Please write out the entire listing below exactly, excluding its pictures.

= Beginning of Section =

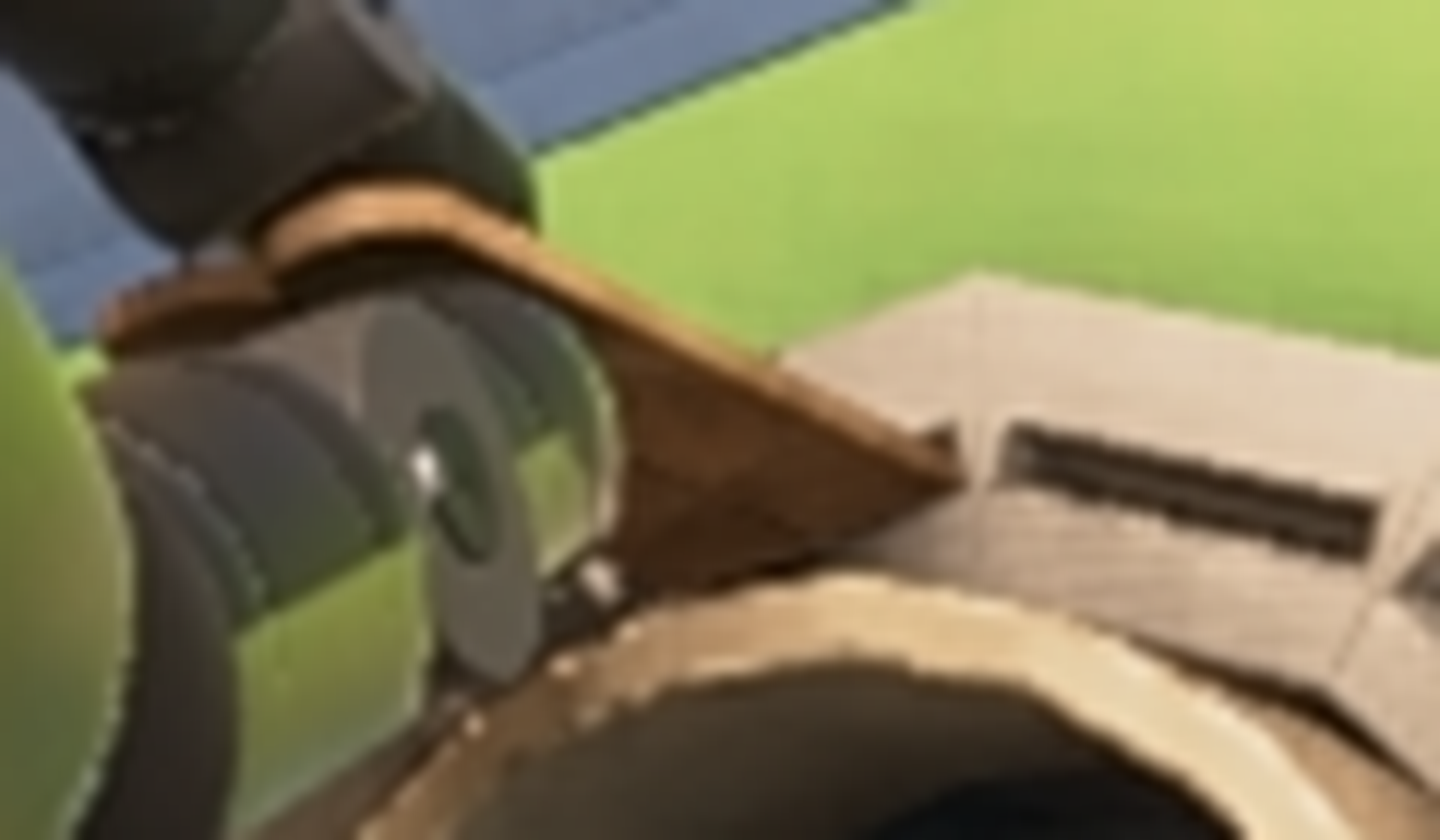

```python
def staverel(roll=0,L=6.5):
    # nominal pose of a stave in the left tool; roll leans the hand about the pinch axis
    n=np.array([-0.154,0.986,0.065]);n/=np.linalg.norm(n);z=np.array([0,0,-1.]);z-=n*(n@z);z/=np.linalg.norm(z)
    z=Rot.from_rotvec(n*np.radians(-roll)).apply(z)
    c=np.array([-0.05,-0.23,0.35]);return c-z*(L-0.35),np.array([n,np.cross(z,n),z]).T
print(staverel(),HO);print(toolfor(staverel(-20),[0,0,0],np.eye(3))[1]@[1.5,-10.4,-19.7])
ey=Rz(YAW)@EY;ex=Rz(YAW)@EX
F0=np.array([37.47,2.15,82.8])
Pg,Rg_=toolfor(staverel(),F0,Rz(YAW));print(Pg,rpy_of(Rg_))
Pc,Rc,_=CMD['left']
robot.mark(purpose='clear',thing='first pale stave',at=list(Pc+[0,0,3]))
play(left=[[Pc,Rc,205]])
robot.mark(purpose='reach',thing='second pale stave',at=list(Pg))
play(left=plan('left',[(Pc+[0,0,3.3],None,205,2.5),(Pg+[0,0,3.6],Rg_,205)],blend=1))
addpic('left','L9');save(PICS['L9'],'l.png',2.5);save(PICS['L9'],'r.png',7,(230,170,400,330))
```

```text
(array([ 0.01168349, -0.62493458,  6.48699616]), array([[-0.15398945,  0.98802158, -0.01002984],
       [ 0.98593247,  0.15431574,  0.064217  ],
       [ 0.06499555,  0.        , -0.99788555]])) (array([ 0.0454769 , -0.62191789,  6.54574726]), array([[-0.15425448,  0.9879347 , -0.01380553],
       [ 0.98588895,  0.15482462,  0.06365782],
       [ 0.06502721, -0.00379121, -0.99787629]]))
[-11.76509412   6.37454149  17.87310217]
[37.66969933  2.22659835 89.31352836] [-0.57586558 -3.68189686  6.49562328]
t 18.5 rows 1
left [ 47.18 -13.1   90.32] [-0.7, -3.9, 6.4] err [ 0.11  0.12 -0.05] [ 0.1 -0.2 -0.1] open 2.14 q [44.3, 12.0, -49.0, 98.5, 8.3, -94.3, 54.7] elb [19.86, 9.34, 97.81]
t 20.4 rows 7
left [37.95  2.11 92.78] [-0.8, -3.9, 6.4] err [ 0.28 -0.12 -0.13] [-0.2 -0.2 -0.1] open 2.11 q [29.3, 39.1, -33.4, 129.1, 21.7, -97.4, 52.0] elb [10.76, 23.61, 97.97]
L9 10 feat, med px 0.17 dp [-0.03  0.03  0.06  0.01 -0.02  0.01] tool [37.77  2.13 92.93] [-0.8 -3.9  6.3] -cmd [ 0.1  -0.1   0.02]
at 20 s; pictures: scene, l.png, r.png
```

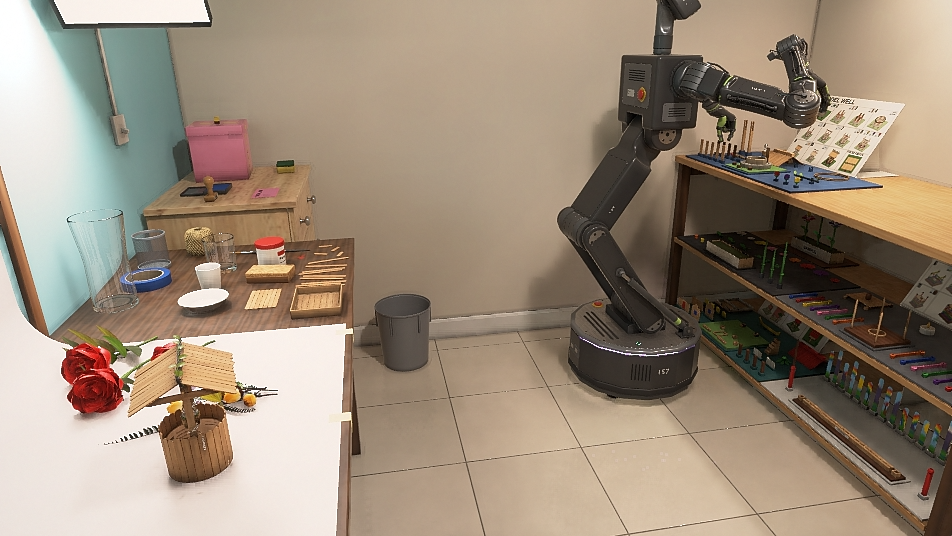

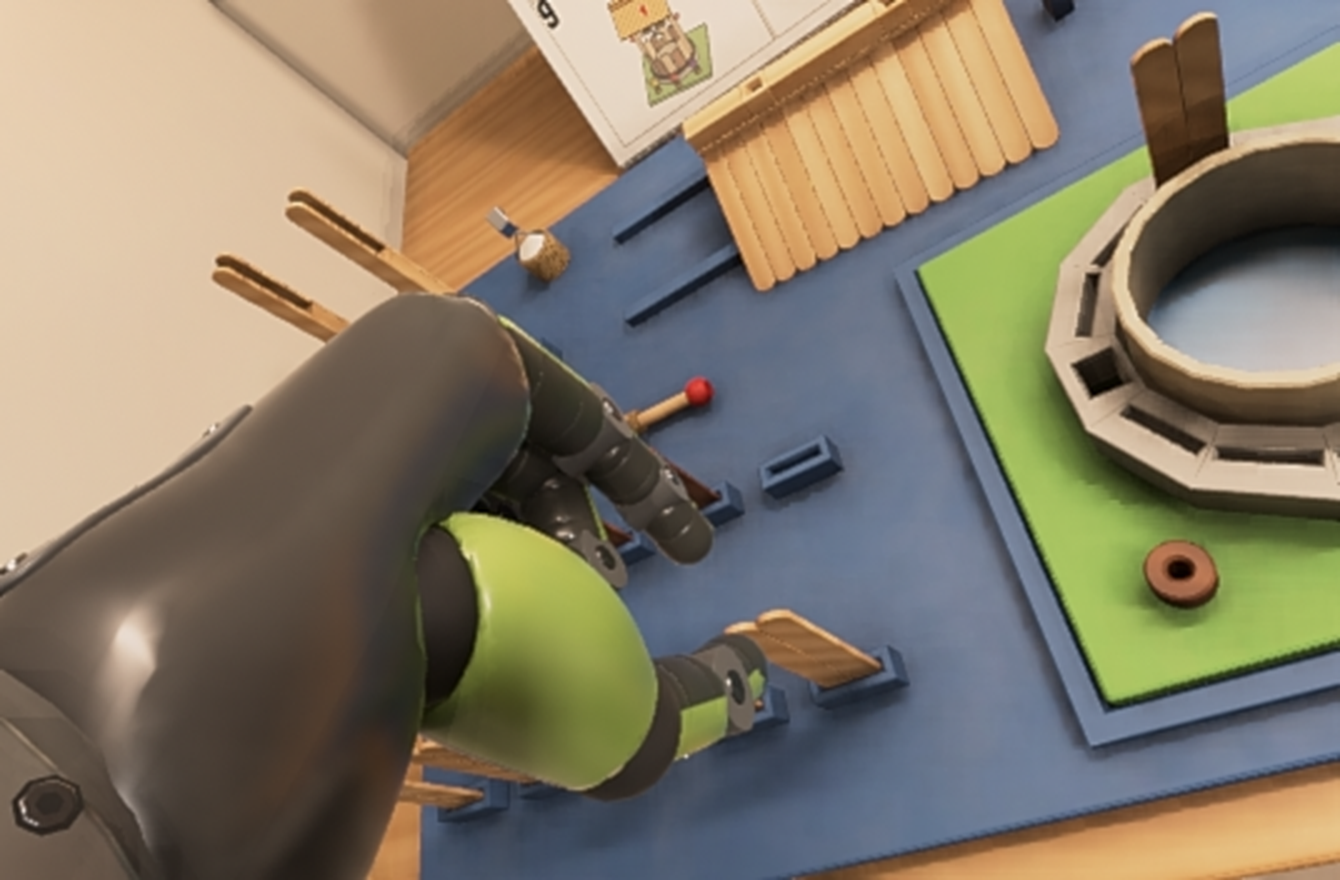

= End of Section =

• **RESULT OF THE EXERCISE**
```python
def staverel(roll=0,L=6.5):
    # nominal pose of a stave in the left tool; roll leans the hand about the pinch axis
    n=np.array([-0.154,0.986,0.065]);n/=np.linalg.norm(n);z=np.array([0,0,-1.]);z-=n*(n@z);z/=np.linalg.norm(z)
    z=Rot.from_rotvec(n*np.radians(-roll)).apply(z)
    c=np.array([-0.05,-0.23,0.35]);return c-z*(L-0.35),np.array([n,np.cross(z,n),z]).T
print(staverel(),HO);print(toolfor(staverel(-20),[0,0,0],np.eye(3))[1]@[1.5,-10.4,-19.7])
ey=Rz(YAW)@EY;ex=Rz(YAW)@EX
F0=np.array([37.47,2.15,82.8])
Pg,Rg_=toolfor(staverel(),F0,Rz(YAW));print(Pg,rpy_of(Rg_))
Pc,Rc,_=CMD['left']
robot.mark(purpose='clear',thing='first pale stave',at=list(Pc+[0,0,3]))
play(left=[[Pc,Rc,205]])
robot.mark(purpose='reach',thing='second pale stave',at=list(Pg))
play(left=plan('left',[(Pc+[0,0,3.3],None,205,2.5),(Pg+[0,0,3.6],Rg_,205)],blend=1))
addpic('left','L9');save(PICS['L9'],'l.png',2.5);save(PICS['L9'],'r.png',7,(230,170,400,330))
```

```text
(array([ 0.01168349, -0.62493458,  6.48699616]), array([[-0.15398945,  0.98802158, -0.01002984],
       [ 0.98593247,  0.15431574,  0.064217  ],
       [ 0.06499555,  0.        , -0.99788555]])) (array([ 0.0454769 , -0.62191789,  6.54574726]), array([[-0.15425448,  0.9879347 , -0.01380553],
       [ 0.98588895,  0.15482462,  0.06365782],
       [ 0.06502721, -0.00379121, -0.99787629]]))
[-11.76509412   6.37454149  17.87310217]
[37.66969933  2.22659835 89.31352836] [-0.57586558 -3.68189686  6.49562328]
t 18.5 rows 1
left [ 47.18 -13.1   90.32] [-0.7, -3.9, 6.4] err [ 0.11  0.12 -0.05] [ 0.1 -0.2 -0.1] open 2.14 q [44.3, 12.0, -49.0, 98.5, 8.3, -94.3, 54.7] elb [19.86, 9.34, 97.81]
t 20.4 rows 7
left [37.95  2.11 92.78] [-0.8, -3.9, 6.4] err [ 0.28 -0.12 -0.13] [-0.2 -0.2 -0.1] open 2.11 q [29.3, 39.1, -33.4, 129.1, 21.7, -97.4, 52.0] elb [10.76, 23.61, 97.97]
L9 10 feat, med px 0.17 dp [-0.03  0.03  0.06  0.01 -0.02  0.01] tool [37.77  2.13 92.93] [-0.8 -3.9  6.3] -cmd [ 0.1  -0.1   0.02]
at 20 s; pictures: scene, l.png, r.png
```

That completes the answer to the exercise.